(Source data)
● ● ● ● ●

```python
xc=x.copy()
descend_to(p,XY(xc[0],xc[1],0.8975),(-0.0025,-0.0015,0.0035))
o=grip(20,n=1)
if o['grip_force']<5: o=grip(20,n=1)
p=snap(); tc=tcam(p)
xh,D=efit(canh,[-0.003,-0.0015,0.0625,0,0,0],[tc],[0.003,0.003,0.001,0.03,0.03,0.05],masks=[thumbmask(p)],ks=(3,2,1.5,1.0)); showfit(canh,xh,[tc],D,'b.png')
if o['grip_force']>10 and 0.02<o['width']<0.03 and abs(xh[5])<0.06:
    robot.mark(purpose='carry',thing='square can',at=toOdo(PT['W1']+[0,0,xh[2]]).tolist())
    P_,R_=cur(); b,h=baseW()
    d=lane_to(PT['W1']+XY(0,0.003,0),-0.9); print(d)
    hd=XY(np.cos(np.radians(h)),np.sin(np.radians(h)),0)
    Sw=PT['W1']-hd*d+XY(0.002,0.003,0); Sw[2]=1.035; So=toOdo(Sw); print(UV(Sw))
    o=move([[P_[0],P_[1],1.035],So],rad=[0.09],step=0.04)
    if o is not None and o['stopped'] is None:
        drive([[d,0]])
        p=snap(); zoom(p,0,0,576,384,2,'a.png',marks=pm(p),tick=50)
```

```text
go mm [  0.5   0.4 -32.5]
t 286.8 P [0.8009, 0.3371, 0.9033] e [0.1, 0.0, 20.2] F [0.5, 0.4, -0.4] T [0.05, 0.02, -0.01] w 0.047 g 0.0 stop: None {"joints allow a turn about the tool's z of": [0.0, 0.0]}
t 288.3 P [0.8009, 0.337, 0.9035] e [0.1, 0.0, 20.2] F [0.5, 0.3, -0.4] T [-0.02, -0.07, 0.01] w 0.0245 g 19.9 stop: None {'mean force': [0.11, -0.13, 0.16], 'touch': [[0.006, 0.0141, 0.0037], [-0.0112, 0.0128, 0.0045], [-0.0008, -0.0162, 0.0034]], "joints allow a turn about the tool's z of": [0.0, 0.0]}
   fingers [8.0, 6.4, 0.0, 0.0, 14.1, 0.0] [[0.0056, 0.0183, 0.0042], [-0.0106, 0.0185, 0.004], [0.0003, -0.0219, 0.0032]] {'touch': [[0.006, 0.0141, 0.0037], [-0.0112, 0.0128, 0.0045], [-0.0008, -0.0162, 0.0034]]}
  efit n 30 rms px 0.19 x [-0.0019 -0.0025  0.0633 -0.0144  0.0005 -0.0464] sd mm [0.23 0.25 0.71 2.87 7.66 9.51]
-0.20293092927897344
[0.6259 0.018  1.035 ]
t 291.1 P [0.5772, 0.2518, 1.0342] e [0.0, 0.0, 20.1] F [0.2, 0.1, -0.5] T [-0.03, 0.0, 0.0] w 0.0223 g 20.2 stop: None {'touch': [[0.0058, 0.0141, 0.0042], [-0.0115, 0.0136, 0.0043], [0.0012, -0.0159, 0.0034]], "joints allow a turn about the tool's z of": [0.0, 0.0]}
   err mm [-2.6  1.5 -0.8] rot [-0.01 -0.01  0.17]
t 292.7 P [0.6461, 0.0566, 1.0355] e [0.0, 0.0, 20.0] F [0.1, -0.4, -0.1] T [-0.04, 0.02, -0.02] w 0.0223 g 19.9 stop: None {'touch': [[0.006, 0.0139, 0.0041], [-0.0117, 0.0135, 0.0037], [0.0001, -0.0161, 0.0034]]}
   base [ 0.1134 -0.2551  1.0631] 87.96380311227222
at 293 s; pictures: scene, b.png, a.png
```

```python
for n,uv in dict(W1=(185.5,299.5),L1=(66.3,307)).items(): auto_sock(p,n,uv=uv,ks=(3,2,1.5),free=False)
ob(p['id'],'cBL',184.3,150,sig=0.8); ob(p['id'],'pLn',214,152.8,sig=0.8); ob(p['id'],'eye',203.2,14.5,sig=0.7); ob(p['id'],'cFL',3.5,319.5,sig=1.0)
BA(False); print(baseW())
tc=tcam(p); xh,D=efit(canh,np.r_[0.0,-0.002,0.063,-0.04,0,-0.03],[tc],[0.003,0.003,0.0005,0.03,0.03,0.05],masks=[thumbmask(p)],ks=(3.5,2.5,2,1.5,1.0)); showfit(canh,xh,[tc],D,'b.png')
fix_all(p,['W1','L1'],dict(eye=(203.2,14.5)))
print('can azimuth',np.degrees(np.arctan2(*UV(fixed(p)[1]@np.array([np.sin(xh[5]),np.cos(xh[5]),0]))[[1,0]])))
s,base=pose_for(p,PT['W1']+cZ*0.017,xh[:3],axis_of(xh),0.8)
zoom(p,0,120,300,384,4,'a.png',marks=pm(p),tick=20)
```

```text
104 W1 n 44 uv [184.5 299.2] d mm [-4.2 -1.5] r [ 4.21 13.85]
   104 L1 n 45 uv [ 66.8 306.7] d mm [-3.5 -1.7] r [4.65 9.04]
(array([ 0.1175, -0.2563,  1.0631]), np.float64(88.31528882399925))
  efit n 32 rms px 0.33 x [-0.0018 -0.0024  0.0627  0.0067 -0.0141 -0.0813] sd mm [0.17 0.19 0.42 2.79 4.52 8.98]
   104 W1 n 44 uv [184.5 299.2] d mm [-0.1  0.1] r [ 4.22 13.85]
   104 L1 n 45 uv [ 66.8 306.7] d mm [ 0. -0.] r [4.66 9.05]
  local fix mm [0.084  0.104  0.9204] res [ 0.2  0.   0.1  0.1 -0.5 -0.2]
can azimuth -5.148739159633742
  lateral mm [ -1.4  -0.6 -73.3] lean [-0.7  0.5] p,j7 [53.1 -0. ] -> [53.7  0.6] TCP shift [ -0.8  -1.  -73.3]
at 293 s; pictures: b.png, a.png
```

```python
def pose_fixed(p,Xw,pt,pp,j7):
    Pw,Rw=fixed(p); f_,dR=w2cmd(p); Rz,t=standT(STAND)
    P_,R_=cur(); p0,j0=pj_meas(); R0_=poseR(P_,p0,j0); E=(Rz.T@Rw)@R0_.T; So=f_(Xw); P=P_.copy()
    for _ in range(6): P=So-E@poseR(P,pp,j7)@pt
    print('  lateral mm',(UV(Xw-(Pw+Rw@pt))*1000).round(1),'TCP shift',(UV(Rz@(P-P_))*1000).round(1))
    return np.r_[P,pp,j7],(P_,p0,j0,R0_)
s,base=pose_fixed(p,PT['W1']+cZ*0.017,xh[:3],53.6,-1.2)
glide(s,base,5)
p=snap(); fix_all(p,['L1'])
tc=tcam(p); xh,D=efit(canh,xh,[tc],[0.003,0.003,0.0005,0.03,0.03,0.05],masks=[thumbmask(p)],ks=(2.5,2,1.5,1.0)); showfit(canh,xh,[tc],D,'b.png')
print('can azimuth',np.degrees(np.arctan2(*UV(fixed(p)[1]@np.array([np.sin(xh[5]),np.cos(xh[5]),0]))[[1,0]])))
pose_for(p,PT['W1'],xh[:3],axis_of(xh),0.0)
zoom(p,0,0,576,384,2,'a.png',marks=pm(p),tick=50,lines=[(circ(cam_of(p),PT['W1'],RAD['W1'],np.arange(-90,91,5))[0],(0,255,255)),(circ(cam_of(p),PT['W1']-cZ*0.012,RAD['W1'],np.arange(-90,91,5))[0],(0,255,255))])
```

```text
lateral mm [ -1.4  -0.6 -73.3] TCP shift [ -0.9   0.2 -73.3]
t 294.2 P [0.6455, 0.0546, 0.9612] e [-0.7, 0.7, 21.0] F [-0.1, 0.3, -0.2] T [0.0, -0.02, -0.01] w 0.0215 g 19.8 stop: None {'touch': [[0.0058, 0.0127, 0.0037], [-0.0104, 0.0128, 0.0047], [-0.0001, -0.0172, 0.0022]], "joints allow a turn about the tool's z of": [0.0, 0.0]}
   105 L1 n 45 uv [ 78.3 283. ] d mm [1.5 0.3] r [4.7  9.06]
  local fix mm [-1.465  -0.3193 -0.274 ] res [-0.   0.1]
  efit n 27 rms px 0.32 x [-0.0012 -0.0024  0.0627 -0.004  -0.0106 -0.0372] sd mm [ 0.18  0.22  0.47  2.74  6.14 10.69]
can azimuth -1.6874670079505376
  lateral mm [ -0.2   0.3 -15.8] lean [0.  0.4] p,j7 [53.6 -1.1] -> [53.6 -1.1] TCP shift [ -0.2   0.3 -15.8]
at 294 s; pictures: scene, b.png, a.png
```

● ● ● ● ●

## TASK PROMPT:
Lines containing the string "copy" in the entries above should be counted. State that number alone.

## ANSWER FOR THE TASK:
2